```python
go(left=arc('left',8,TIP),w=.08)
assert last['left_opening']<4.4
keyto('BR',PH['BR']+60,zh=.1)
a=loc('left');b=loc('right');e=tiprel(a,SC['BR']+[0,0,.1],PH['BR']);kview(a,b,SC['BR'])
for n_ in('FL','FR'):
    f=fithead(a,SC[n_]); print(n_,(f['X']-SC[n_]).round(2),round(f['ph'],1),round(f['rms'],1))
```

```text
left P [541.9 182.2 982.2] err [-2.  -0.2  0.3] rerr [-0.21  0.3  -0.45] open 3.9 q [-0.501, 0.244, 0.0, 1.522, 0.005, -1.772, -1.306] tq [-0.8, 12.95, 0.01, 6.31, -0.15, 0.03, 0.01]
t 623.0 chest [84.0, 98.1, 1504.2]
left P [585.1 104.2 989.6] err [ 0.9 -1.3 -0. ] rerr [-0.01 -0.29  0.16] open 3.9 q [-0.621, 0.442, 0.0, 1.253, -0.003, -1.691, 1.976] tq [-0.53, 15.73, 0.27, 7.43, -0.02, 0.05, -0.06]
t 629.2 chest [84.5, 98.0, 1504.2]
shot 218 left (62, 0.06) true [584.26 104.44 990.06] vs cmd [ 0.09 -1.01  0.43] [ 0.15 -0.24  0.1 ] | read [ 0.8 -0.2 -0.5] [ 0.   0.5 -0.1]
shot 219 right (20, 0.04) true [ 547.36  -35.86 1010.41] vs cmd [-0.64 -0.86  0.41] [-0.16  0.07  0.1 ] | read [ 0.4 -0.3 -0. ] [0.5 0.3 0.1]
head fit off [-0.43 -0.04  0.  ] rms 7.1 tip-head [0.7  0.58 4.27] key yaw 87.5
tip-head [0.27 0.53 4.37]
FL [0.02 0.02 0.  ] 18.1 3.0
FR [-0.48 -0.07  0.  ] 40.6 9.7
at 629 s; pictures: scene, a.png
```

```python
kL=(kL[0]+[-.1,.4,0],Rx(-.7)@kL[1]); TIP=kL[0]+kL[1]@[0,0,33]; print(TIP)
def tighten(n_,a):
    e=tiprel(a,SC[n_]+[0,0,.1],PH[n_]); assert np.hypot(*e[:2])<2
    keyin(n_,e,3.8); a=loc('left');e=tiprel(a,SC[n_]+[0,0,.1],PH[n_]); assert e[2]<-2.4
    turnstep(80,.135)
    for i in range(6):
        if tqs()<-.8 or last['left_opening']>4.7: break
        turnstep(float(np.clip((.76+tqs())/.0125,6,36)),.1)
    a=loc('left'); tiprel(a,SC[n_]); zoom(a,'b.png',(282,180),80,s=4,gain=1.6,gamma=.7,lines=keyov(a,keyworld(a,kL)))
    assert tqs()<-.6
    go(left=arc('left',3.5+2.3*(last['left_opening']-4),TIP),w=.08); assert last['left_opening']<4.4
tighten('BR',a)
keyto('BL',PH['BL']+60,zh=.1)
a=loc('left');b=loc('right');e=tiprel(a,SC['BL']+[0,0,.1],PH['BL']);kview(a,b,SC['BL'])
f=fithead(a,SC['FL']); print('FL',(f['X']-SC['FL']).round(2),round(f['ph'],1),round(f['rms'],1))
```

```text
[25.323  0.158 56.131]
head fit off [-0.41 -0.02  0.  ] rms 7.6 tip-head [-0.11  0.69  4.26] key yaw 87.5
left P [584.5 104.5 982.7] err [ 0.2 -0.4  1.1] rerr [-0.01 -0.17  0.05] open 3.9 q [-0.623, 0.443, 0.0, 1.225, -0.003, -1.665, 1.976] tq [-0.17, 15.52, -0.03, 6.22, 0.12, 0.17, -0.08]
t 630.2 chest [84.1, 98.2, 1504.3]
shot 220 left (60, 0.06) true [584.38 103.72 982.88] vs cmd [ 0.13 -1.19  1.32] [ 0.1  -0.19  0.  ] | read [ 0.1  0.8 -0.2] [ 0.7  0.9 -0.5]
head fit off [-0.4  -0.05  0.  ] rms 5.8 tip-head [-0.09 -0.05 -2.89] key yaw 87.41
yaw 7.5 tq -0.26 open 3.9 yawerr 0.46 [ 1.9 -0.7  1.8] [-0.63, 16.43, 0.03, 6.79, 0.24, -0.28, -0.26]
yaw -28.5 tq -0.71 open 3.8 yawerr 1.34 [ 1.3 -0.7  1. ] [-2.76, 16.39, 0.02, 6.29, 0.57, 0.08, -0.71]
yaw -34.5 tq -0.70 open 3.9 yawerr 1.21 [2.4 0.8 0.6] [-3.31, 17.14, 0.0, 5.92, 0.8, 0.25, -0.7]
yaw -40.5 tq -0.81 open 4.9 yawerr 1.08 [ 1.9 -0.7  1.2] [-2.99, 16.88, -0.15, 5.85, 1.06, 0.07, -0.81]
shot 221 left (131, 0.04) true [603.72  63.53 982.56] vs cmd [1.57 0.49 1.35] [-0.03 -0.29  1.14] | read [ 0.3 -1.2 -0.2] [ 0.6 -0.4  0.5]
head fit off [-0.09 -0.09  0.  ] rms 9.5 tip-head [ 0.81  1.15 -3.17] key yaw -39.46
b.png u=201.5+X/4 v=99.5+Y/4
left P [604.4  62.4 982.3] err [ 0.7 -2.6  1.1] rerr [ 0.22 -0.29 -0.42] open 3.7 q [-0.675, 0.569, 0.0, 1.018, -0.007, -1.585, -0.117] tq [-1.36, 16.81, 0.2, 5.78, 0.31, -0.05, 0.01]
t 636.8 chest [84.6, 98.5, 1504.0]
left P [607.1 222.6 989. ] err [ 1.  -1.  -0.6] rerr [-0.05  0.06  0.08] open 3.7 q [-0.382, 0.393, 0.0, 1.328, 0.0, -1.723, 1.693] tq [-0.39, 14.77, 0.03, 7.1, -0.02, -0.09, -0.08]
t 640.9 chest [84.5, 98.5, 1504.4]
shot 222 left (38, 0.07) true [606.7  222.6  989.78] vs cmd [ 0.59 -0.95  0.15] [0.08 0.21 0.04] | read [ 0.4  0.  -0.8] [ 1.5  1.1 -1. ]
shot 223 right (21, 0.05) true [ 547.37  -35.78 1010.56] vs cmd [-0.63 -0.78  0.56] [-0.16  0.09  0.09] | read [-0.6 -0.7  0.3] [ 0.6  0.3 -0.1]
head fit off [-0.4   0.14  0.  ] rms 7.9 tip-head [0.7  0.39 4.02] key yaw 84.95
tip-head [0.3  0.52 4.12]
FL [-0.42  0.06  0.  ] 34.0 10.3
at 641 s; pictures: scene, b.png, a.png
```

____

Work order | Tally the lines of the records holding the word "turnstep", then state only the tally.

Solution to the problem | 2